This is the repository for the EMNLP 2022 Findings paper "Benchmarking Language Models for Code Syntax Understanding." It contains:

  1. The CodeSyntax dataset, a large-scale dataset of programs annotated with the syntactic relationships represented as edges in their corresponding abstract syntax trees (ASTs) (see folder CodeSyntax).
  2. Code for building the CodeSyntax dataset (see folder generating_CodeSyntax).
  3. Code for evaluating pre-trained language models on code and natural language syntax understanding tasks (see folder evaluating_models).

The CodeSyntax dataset

The folder CodeSyntax contains the following 5 dataset files in .zip compressed format.

  • The default python and java dataset, which we reported main results on:
    • CodeSyntax_python.json
    • CodeSyntax_java.json
  • The modified versions of python and java dataset that are used to conduct ablation study in section 4.2:
    • CodeSyntax_python_with_new_lines.json and CodeSyntax_java_with_new_lines.json, where new line tokens are included in ground truth dependent nodes.
    • CodeSyntax_java_skip_semicolon.json, where semicolon tokens are removed from ground truth dependent nodes.
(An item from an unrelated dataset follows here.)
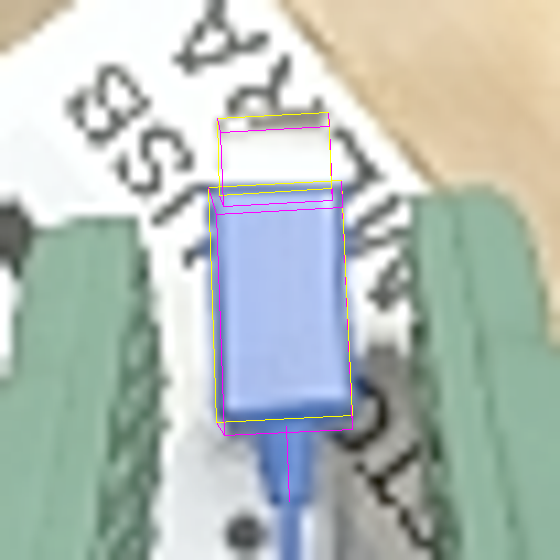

Each dataset file is a list of maps (one map for each code sample) in .json format. The maps have the following keys:

  • "code": original source code
  • "tokens": a list of code tokens (source code tokenized by python tokenize or javalang module)
  • "id": id of the sample
  • "relns": a map from relation names to a list of relation edges. Each relation edge is represented by a list of the form [head_index, dependent_start_index, dependent_end_index] where head_index is the index of the head token and the dependent block starts at dependent_start_index and ends at dependent_end_index (inclusively). Note that the indices start at 0.
  • For example, consider the following program that contains only one assignment statement and a relation edge from the 1-st token to the 3-rd token:
      {"code": "q = queue"
      "tokens": ["q", "=", "queue"]
      "id": 1
      "relns": {
       "Assign:target->value": [
        [0,2,2]
       ]
      }}

Building the CodeSyntax dataset

The folder generating_CodeSyntax contains our code to generate the CodeSyntax dataset labeled with relations.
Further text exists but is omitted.